On top of this demographic shift, the documentary points out the ongoing racism that structured the planning and experience of Pruitt-Igoe. “Public housing always used as a segregation tool,” submits historian Joseph Heathcott, and St. Louis “did everything in its power to prevent what it called ‘Negro de-concentration,’ to keep African Americans from moving out of particular neighborhoods,” even as whites were moving “in droves” to the burbs. “By the time you get to the Pruitt-Igoe moment,” he says, “You have a society that is hyper-segregated in fact, and a region that’s hyper-segregated.”
This “society” is reinforced by specific policies in the projects. Families who moved in were not allowed to have telephones, televisions—or men. As sociologist Joyce Ladner recalls, “The Housing Authority had a rule that no able-bodied man could be in the house if a woman received aid for dependent children.” And so, says Williams, when her parents learned her father had to move out of state in order to move the family into Pruitt-Igoe, her parents discussed their options and “decided that it was best for the 12 children for the father to leave the home.
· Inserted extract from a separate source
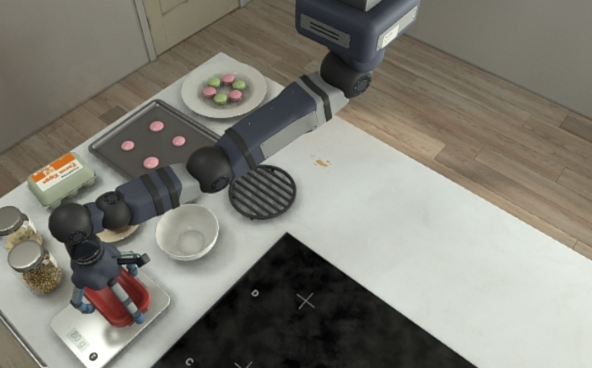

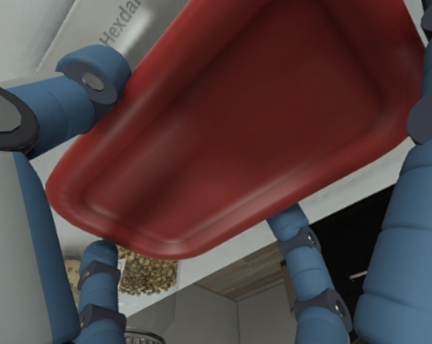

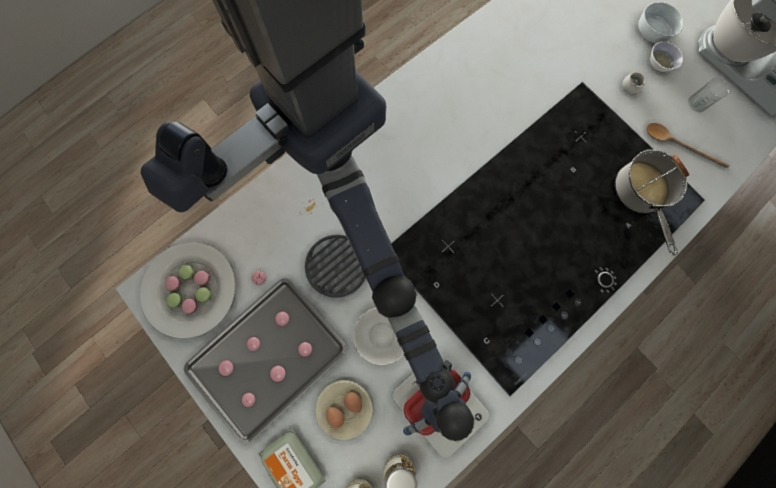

And that’s how we got into the projects.” While such policies were not unique to St. Louis (indeed, the very premise of Daniel Patrick Moynihan’s infamous 1965 report, “The Negro Family: The Case for National Action” is an effect of such policy), they contributed to the myth of Pruitt-Igoe. Ladner adds that the residents “were treated in some ways like they were prisoners. If we are going to support you and to give a few measly dollars to live on, then we’re going to extract blood from you.” These typically “punitive” rules, she points out, created a “whole undertone of morality, that they had poor morality, that they were immoral by virtue of the lifestyles they lived.”
The public image of Pruitt-Igoe—circulated in TV news stories and newspaper headlines (“Pruitt-Igoe called a menace!”)—has made the myth seem like history. As residents suffered and/or committed vandalism and violence, they received less and less support from authorities. Police and social workers, maintenance workers and managers stopped coming to the site, leaving tenants feeling abandoned and angry.
This led to crime and anxiety and despair, as Brian King underlines. Remembering his brother’s murder at Pruitt-Igoe, he describes lasting effects. “My mom was bitter, my family was bitter. It took me eight years to stop dreaming about it every night,” he says. Now, he sees that living in Pruitt-Igoe “taught me empathy.” Now, as the film shows the well-known footage of Pruitt-Igoe’s demolition, it provides contexts that make the tragedy clear. Still, this loss of property seems small compared to many other losses remembered by former residents. In showing these experiences, The Pruitt-Igoe Myth reveals how inaccurate history continues shape the present.